October 23, 2023
Director's Column

PNNL Researchers Search for 'Ghost Particles'

Originally Published in the Tri-City Herald on October 22, 2023
PNNL researchers in protective gear and masks inspecting electronic cable material in a lab environment

A PNNL team, working with Q-Flex Inc., has produced ultra-quiet electronic cables for highly sensitive neutrino detectors that have extremely low levels of the naturally occurring radiation that can create false signals.

(Andrea Starr | Pacific Northwest National Laboratory)

Halloween horror movies often feature ghosts slipping through walls unnoticed by those in the dwellings they haunt.

At the Department of Energy’s Pacific Northwest National Laboratory, scientists seek to detect and measure neutrinos — the plentiful “ghost particles” that pass through concrete and humans without making an impact.

How can scientists weight a neutrino? (Animation by Sara Levine | Pacific Northwest National Laboratory)
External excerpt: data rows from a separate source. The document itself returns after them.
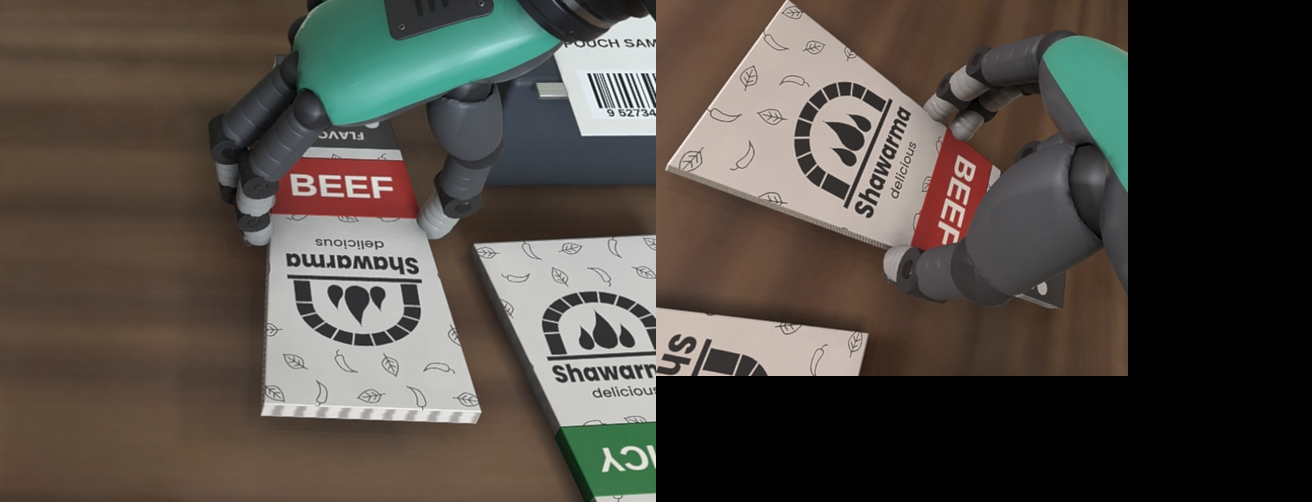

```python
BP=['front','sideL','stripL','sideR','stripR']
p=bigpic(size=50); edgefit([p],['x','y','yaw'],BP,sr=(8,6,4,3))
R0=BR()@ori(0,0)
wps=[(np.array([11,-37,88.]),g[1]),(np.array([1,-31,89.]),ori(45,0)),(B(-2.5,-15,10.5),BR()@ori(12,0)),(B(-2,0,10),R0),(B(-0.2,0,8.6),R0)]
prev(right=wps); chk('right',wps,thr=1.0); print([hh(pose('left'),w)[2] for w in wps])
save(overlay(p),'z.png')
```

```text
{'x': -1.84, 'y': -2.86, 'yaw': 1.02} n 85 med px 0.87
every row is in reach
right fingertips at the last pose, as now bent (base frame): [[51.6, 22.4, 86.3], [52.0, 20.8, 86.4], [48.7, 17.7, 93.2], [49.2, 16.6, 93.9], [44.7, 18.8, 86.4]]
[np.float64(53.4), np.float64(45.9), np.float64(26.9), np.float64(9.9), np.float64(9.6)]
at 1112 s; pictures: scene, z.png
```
Researchers at PNNL and elsewhere study neutrinos because they offer a glimpse of cosmic events that occurred billions of years ago. The very concept of neutrinos is hard to imagine.

They travel at almost the speed of light, have no electric charge and weigh nearly nothing. And billions of them are passing through us right now. As creepy as that may sound, these mysterious subatomic particles could hold the key to understanding the origins of matter.

Detecting the presence of neutrinos is a daunting challenge, one that requires a team effort.

Miguel Palomino and Richard Saldanha looking together at a computer screen
PNNL tech student Miguel Palomino and mentor Richard Saldanha, a physicist at PNNL, work on a project aimed to understand more about the nature of neutrinos. (Andrea Starr | Pacific Northwest National Laboratory)

Joining more than 1,700 scientists from 38 countries, our researchers are part of the Deep Underground Neutrino Experiment, or DUNE. This project focuses on building ultrasensitive neutrino detectors.

DUNE receives a beam of neutrinos from the Fermi National Accelerator Laboratory near Chicago, sends it through a detector and then on to a much larger detector 800 miles away in South Dakota.

Led by PNNL scientists, the researchers’ latest design increases the detector’s sensitivity to neutrinos that are not produced as part of the experiment.

A gloved hand lifting a vial of material from a testing device
Researchers at PNNL are preparing carefully designed and manufactured electronic cables for analysis. These cables reduce interference with signals in neutrino detectors and may also have applications in the semiconductor industry and future quantum computers. (Andrea Starr | Pacific Northwest National Laboratory)

Informed by computer simulations, their design employs shielding, background radioactivity mitigation and enhanced light detection to improve the measurements to permit study of neutrinos from supernova or the sun.

In another project, PNNL scientists are developing radiation detectors to study the fundamental nature of neutrinos by searching for an extremely rare process called neutrinoless double beta decay.

To support these experiments, PNNL is designing special cables for the radiation detectors that aim to prevent interference with the instrument’s ability to identify signals of interest.

Working with a California small business, researchers produced electronic cables with ultra-pure materials that eliminate signals caused by naturally occurring background radiation.

In need for cables with contamination levels a billion times lower than in a speck of dust, the scientists designed these “quiet” cables based on precise measurements of the minute amounts of uranium, thorium and potassium introduced in each step of the cable production process.

The researchers then worked with the company to develop tailored fabrication techniques, special cleaning methods and careful handling procedures to manufacture the cables. The result: cabling with radioactivity levels a hundred times lower than previously available.

In another example of PNNL’s nuclear physics prowess, our scientists are part of an international team devising a novel approach to measuring the neutrino’s mass. Relying on Einstein’s famous E=mc2 equation, they seek to measure the tiny amount of energy released as tritium decays.

During a process known as beta decay, tritium is converted into one helium ion, one electron and a neutrino that collectively possess the energy released. If researchers can precisely measure the electron’s speed, they can deduce the neutrino’s mass since they know the mass of the tritium atom.

This is no small feat given that neutrinos are up to 500,000 times lighter than an electron. Nonetheless, the researchers recently demonstrated their system at the University of Washington, where they tracked 3,770 tritium beta decay events in a sample cell the size of a pea.

It may be hard to imagine the ghost particles at the center of these three efforts, but the ingenuity and innovation of the researchers striving to study them are apparent.

Their focus on these abundant, invisible particles will shed light on some of the mysteries of our universe. And this will make it a bit less spooky for all of us.